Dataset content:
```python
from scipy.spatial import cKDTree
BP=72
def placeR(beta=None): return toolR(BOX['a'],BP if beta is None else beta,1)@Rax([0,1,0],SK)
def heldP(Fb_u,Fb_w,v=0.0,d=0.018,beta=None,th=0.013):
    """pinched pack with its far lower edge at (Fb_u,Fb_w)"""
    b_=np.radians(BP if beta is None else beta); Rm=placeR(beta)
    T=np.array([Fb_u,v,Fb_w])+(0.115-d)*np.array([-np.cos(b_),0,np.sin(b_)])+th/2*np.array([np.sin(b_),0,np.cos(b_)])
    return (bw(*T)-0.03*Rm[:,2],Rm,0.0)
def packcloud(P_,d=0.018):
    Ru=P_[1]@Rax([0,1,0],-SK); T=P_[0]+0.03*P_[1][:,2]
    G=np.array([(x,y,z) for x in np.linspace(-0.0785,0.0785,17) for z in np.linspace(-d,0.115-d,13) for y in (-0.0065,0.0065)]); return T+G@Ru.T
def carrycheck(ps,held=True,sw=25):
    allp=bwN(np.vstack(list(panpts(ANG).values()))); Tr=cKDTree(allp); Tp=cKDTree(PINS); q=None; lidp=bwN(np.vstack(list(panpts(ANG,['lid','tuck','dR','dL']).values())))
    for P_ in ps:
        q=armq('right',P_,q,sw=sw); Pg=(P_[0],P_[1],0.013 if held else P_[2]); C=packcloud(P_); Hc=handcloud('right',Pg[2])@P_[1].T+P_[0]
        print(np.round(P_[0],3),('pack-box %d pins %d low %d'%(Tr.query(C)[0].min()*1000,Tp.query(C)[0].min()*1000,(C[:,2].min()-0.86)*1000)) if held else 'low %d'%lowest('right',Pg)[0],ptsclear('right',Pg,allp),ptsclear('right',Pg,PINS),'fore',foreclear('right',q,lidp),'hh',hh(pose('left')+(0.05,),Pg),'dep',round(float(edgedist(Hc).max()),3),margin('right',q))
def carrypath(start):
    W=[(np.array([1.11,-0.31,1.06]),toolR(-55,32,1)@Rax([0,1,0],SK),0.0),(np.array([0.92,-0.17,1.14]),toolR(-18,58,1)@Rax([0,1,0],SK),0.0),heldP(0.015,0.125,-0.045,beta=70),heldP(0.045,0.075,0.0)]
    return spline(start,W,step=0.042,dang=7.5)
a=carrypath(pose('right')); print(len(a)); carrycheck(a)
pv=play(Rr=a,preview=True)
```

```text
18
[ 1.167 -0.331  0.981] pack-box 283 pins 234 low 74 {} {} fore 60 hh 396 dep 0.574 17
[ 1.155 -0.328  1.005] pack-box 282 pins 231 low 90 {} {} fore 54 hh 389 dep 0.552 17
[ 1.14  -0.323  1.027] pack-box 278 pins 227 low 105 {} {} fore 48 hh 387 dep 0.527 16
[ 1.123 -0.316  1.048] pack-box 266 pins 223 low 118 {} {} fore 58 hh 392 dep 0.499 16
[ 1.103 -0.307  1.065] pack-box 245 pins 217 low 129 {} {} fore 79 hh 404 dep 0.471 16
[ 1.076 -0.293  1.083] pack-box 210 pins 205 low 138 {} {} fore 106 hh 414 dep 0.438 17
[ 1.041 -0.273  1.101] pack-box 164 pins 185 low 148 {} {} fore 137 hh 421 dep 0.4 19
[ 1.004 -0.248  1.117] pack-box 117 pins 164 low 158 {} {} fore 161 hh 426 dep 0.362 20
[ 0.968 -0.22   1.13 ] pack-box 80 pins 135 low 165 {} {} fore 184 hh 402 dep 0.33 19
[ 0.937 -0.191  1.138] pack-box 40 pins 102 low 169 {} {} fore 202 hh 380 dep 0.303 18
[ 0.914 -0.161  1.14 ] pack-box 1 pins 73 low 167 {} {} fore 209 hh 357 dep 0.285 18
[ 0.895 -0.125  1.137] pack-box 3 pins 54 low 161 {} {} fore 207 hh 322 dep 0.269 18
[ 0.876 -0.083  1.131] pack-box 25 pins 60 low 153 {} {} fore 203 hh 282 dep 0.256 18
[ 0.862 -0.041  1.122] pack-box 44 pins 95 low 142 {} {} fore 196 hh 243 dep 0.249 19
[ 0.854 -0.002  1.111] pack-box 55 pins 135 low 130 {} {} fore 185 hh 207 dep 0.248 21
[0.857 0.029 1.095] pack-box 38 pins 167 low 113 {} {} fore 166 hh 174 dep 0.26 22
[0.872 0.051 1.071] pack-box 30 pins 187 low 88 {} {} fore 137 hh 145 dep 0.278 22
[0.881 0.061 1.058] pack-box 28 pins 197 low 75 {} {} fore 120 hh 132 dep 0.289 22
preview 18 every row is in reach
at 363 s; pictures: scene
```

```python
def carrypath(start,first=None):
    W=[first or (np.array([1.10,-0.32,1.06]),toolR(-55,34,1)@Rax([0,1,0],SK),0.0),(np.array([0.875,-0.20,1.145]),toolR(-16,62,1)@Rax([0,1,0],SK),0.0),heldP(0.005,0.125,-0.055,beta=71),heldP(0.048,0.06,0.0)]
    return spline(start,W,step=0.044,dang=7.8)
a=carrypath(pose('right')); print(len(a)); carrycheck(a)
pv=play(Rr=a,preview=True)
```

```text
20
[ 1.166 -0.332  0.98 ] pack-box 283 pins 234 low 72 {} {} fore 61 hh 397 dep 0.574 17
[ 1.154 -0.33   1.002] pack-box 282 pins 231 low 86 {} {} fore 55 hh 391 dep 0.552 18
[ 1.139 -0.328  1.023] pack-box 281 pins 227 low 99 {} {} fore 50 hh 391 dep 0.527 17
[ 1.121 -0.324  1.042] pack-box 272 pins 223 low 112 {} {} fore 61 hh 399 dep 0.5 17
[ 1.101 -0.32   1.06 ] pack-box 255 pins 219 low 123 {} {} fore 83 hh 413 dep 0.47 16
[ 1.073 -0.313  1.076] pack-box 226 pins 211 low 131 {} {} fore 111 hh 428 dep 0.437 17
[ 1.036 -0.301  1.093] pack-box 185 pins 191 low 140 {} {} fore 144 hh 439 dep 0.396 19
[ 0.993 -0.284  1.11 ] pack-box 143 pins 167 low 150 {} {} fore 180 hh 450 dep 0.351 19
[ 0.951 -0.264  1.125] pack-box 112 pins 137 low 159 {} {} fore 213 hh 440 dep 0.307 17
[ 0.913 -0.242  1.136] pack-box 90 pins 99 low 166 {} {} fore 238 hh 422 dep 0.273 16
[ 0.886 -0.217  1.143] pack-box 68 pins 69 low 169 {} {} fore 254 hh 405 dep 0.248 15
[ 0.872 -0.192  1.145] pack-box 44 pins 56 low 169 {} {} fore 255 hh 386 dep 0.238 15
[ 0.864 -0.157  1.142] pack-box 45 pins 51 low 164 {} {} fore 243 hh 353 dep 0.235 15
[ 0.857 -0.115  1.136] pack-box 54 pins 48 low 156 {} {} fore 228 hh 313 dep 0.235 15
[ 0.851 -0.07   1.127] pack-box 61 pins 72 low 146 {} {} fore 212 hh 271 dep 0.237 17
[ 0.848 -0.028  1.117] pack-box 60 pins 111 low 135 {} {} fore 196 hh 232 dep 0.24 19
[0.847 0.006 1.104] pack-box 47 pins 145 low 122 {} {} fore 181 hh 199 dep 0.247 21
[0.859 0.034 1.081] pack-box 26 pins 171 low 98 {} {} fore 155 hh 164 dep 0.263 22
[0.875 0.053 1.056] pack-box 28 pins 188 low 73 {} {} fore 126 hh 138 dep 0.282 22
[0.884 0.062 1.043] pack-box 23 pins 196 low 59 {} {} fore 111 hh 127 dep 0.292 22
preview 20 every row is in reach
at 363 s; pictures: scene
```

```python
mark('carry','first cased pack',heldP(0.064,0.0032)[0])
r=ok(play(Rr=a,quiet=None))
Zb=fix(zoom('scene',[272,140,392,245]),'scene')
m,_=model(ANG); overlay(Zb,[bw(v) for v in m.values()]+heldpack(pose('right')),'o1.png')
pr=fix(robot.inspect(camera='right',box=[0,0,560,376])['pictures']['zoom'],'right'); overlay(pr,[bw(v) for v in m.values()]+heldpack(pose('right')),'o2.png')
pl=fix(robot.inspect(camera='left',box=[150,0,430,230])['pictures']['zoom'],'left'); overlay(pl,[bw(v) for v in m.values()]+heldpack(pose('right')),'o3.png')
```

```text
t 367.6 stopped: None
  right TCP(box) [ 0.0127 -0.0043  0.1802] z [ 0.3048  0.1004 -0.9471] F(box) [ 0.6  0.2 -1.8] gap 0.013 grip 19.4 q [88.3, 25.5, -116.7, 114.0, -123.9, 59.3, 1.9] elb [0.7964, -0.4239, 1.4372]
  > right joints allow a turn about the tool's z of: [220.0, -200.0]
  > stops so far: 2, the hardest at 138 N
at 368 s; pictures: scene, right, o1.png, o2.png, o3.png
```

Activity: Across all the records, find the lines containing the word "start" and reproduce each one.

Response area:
def carrypath(start):
    return spline(start,W,step=0.042,dang=7.5)
def carrypath(start,first=None):
    return spline(start,W,step=0.044,dang=7.8)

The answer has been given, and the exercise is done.